Demand Response (Cont.) • The best way to connect the wholesale and retail market is to allow consumers, particularly those with elastic demand, to see real-time electricity prices. • This doesn’t mean real-time metering and real-time pricing needs to be imposed on all consumers. • Economic research indicates that a relatively small fraction of the total load facing spot prices could be sufficient to connect the wholesale and retail markets. • As the price caps expire and retail competitors return to Pennsylvania, DR will be a relationship builder for LSEs, a critical piece of what it takes to be competitive.
Concluding Remarks • You have probably heard different predictions for different utilities regarding projected percentage increases when rate caps expire. • Most (but not all) of the increase can probably be predicted by the difference between the increased zonal LMP and the sum of stranded costs (CTC and ITC), the collection of which is expected to expire with generation rate caps (plus deferred energy and carrying charges if any). • We have a recent pilot in the Penn Power POLR proceeding upon which to base predictions. Rate increases there ranged from 18% for small commercial customers to 50-61% for large commercial customers.
Concluding Remarks (Cont.) • All but 4% of PP large commercial load is now being served by competitive suppliers – at lower rates. • Given the duration of price caps, dramatic escalation in fuel prices, and constant increases in environmental expenditures, is 18-61 percent unreasonable? • Experience in traditionally regulated states indicates rates may well be higher if generation was still regulated at the state level.
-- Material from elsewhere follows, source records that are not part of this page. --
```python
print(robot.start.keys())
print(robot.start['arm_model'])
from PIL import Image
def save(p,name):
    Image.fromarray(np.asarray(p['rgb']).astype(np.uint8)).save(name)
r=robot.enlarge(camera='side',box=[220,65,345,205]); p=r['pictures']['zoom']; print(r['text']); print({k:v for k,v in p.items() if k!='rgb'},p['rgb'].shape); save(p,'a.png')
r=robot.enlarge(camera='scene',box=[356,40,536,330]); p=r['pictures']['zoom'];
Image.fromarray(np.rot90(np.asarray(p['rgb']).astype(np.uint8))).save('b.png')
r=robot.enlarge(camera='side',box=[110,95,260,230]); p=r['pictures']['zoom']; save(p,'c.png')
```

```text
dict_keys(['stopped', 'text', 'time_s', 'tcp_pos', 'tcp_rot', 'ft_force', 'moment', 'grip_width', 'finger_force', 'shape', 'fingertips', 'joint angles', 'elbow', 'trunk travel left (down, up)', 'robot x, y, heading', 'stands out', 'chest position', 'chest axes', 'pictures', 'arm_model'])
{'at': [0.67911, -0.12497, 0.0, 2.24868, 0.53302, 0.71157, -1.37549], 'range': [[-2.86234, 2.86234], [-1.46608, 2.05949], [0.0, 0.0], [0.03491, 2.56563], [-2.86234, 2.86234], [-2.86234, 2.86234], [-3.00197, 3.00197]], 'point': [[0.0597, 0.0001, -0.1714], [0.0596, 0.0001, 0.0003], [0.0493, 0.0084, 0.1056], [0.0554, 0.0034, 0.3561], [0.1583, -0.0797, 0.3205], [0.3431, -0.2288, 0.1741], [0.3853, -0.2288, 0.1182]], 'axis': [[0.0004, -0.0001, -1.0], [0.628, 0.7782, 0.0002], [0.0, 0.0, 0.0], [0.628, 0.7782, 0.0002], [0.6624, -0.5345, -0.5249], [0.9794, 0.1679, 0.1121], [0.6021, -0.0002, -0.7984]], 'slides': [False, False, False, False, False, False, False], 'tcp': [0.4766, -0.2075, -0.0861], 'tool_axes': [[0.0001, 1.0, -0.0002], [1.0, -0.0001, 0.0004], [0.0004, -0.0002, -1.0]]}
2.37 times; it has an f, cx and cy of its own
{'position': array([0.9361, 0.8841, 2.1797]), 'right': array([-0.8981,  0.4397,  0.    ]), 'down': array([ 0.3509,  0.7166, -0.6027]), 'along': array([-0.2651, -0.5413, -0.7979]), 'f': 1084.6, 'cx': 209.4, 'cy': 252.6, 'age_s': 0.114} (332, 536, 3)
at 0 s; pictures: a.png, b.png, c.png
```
Between 2000 and 2005, rates rose 47% in Oklahoma, 37% in Georgia, 67% in Louisiana, 53% in Mississippi and 43% in Colorado, resulting largely from fuel price increases.
Concluding Remarks (Cont.) • That is not to say we cannot do better. • We support and commend the PUC’s investigation into potential measures to mitigate future price increases. • We remain hopeful that the PUC will adopt sensible measures to mitigate future price spikes in a way that allows competitive markets to continue to work. • Competition has brought significant efficiency gains to the generation industry and those efficiency gains have benefited all consumers, including industrial customers. • I understand that some members of IECPA are unhappy with certain aspects of electric restructuring.
Concluding Remarks (Cont.) • As we transition from retail rate caps to markets I hope these issues can be resolved. In the meantime I hope we can agree not to be disagreeable and to keep talking. • Seldom over the last 15 years has a major issue arisen that drives up our costs unnecessarily that I have failed to mention the interests of our large manufacturing customers to legislators or regulators, and the link between our costs (and related fuel choices) and the exodus of manufacturing jobs from this state and nation. • In the future, it is my hope, and I’m sure the desire of all of my member companies, that our currently conflicting agendas can give way to greater cooperation.